Lors d’une procédure de divorce, la garde de l’enfant se trouve toujours au centre des interrogations quand les parents ne s’entendent plus. Elle peut avoir des impacts aussi bien sur l’enfant que sur les ex-conjoints.

Les deux parents doivent trouver une entente à l’amiable sur la garde de leurs enfants, tout en gardant en tête leurs droits et leurs devoirs en tant que parents.

Toutefois, en cas de désaccord entre eux, ils peuvent toujours défendre leurs droits et demander l’aide du juge aux affaires familiales. Mais qu’est-ce qui différencie la garde exclusive de la garde alternée, et comment l’obtenir ?

Les différents modes de garde lors d’un divorce

·        La garde « alternée »

La garde alternée permet aux parents divorcés d’alterner l’hébergement des enfants à partir d’un consensus. Avec ce type de garde, les enfants sont en résidence alternée, c’est-à-dire qu’ils vivent à la fois chez le père et la mère.

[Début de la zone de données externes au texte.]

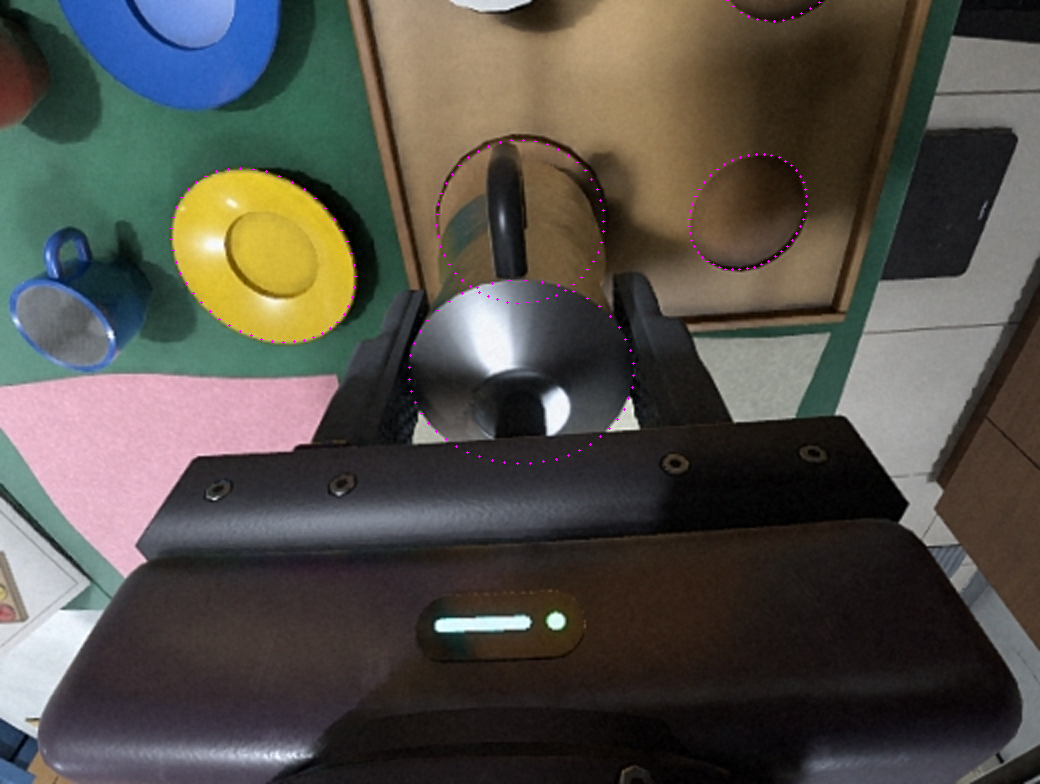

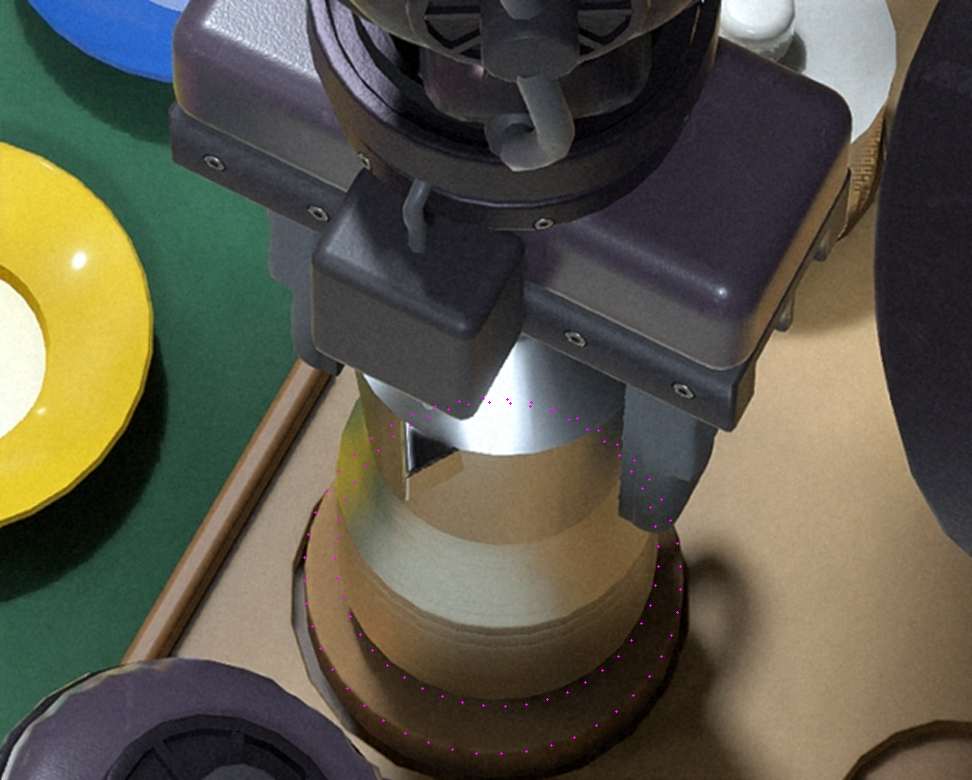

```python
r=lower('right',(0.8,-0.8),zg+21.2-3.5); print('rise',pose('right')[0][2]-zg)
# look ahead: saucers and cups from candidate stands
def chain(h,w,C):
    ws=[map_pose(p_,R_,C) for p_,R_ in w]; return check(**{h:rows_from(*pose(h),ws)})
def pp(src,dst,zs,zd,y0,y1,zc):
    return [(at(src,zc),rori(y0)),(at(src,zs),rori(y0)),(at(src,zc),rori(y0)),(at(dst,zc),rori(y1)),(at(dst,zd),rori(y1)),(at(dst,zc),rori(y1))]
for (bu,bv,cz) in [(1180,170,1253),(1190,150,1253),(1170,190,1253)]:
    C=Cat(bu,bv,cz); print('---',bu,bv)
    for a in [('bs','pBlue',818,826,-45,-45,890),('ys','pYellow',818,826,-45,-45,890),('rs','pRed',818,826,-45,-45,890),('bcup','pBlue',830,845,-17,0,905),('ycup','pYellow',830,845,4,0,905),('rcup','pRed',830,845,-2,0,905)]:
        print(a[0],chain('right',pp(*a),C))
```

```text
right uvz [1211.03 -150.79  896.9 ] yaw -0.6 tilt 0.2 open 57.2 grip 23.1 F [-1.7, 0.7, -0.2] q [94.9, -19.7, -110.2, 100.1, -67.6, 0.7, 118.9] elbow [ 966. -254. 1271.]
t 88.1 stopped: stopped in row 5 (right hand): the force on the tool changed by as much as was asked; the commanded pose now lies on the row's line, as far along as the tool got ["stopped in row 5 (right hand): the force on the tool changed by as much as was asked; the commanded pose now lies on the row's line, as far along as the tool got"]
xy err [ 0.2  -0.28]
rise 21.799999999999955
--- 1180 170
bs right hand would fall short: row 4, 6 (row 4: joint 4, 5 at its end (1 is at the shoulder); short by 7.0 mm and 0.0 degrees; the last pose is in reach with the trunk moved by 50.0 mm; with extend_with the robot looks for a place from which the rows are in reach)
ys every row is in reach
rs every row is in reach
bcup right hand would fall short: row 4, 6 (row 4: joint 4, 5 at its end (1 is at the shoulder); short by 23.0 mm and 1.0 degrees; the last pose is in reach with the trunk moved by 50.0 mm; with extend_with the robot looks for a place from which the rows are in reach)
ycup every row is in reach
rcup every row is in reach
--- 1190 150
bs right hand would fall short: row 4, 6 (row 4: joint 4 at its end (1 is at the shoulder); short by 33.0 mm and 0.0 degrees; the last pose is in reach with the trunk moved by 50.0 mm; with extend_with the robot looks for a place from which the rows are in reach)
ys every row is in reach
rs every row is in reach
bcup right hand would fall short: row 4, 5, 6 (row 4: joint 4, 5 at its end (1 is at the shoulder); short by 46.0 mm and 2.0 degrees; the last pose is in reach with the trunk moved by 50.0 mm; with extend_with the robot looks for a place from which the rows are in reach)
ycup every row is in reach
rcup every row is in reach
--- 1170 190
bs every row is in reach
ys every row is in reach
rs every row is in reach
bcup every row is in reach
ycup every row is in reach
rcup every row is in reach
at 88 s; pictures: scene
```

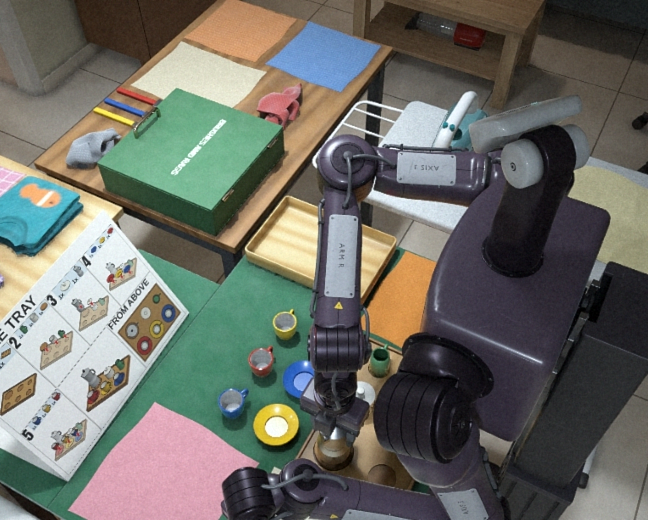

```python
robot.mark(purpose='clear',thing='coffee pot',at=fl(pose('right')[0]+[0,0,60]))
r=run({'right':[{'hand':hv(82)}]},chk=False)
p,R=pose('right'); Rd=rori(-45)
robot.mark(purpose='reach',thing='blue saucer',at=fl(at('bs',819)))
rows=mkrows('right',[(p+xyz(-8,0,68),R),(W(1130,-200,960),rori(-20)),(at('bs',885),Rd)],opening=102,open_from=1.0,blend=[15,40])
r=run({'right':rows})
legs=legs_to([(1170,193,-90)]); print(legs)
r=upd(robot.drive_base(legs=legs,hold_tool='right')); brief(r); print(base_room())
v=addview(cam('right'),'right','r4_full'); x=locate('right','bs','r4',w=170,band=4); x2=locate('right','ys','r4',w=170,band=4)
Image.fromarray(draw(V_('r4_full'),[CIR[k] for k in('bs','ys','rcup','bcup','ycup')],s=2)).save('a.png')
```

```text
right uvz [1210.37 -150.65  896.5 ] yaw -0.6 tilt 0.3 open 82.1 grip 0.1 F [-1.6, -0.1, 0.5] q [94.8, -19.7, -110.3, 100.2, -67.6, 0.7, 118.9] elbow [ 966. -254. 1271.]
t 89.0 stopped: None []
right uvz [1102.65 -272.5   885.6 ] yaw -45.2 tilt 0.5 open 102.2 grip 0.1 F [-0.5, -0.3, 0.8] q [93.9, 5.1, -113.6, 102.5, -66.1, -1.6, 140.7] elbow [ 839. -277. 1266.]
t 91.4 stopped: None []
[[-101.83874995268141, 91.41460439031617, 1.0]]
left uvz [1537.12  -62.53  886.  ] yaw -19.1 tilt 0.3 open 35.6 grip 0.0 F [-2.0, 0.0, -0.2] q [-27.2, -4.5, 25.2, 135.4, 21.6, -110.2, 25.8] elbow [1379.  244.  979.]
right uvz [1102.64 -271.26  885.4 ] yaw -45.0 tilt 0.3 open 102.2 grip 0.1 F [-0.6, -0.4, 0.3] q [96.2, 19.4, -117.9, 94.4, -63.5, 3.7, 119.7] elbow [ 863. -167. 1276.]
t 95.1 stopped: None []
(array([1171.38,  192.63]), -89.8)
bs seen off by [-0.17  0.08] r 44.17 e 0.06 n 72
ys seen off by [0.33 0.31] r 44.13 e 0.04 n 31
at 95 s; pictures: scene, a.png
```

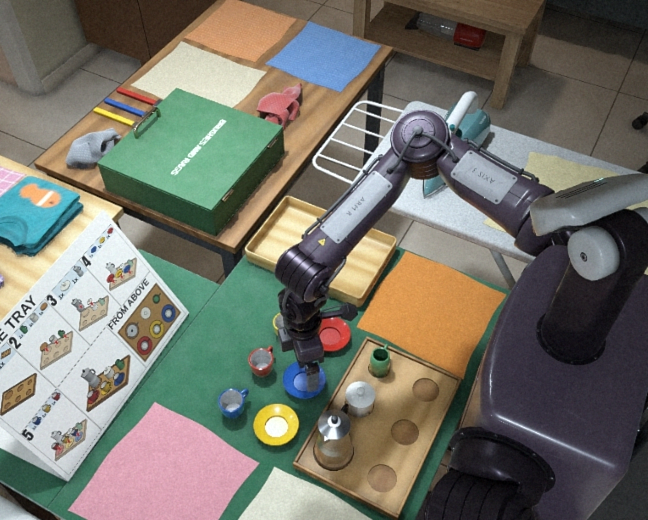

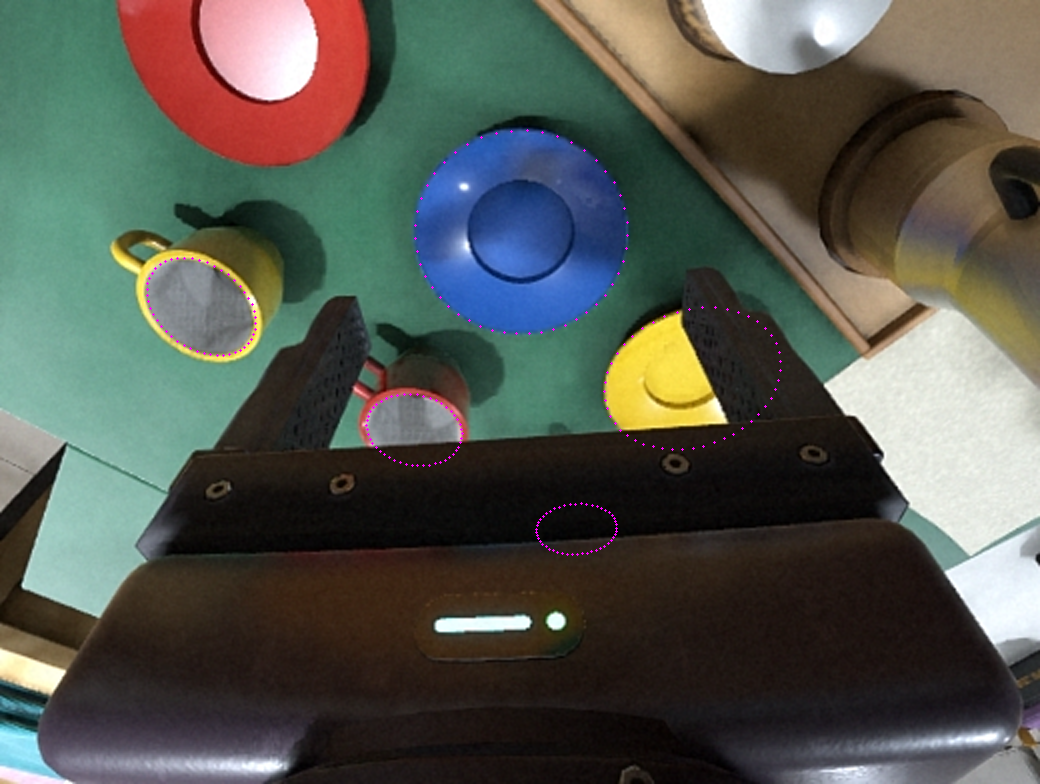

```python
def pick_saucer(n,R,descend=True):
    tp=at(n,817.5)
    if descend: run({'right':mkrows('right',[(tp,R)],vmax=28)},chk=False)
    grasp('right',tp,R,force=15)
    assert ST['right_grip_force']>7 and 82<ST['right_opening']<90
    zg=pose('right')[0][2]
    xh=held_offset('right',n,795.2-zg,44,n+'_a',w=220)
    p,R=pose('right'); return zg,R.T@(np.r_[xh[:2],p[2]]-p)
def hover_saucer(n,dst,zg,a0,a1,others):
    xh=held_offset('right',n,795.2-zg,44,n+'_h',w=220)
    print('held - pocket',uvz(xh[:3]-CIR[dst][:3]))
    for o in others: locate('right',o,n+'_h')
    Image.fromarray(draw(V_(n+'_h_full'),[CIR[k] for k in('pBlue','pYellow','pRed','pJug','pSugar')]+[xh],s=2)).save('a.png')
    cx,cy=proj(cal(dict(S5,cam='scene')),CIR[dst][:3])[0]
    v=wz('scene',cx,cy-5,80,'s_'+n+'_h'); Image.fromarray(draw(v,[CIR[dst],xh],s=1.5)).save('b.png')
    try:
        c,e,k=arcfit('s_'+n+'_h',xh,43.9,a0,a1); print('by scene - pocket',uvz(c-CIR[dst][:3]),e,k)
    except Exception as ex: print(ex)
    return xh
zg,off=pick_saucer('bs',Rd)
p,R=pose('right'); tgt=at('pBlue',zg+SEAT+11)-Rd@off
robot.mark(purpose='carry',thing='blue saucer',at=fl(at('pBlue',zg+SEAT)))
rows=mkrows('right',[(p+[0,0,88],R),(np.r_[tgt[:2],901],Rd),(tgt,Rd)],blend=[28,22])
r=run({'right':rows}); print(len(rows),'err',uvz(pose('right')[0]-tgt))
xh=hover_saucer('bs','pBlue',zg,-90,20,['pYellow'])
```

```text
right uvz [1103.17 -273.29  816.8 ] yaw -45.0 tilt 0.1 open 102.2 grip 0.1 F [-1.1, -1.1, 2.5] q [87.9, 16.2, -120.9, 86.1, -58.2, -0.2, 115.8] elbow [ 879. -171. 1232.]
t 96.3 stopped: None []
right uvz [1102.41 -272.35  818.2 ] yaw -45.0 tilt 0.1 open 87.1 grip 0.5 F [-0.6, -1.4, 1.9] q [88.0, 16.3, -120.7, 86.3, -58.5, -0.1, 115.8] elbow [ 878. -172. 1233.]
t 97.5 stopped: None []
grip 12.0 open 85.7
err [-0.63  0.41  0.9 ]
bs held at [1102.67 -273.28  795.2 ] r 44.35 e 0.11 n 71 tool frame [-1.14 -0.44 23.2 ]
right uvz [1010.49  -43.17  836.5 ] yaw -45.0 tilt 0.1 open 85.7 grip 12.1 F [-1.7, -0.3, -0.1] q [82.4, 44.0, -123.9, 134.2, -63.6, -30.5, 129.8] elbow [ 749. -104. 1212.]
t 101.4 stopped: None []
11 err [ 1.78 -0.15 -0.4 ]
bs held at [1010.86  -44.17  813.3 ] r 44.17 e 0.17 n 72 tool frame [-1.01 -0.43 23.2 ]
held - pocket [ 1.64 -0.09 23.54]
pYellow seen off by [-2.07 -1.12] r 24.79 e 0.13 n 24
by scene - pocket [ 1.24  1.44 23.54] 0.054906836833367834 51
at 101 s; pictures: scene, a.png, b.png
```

Cela nécessite une organisation particulière afin de réduire l’inégalité parentale.

Les dépenses seront alors à partager et la pension alimentaire pourrait être annulée ou réduite.

Toutefois, seulement 17% des divorces ont eu recours à ce type de garde, même si celui-ci est parfois proposé, voire imposé par le juge dans l’intérêt des enfants.

·        La garde « exclusive »

La garde exclusive est le mode de garde qui consiste à attribuer à un seul des deux parents plus de 60% du temps de l’enfant sur une année (soit 149 à 219 jours par an). Il est cependant rare que ce type de garde soit accordé au père. Selon les chiffres, seuls 12% des pères en bénéficient, contre 71% des mères.

Nonobstant, un droit de visite et d’hébergement peut être accordé à l’autre parent afin de maintenir sa relation avec l’enfant.

Prenez garde cependant car ce droit n’est pas toujours automatique pour le parent qui n’a pas obtenu la garde exclusive, et peut nécessiter l’intervention d’un avocat spécialisé en droit de la famille.

Par ailleurs, toute une procédure est nécessaire pour avoir une garde exclusive. Le juge aux affaires familiales prend en considération plusieurs éléments avant de pouvoir prononcer sa décision, dont :

  • L’âge de l’enfant
  • La qualité de la relation entre l’enfant et chacun des deux parents
  • La disponibilité, la volonté et la capacité du parent demandeur à répondre aux besoins et attentes de l’enfant
  • La stabilité financière, matérielle, physique et affective du parent à assurer la garde de l’enfant
  • La volonté de chaque parent de permettre aux enfants de maintenir leurs relations avec l’autre parent
  • La nécessité de ne pas séparer les frères et sœurs
  • Enfin et non des moindres, les avis de chaque enfant par rapport à la garde.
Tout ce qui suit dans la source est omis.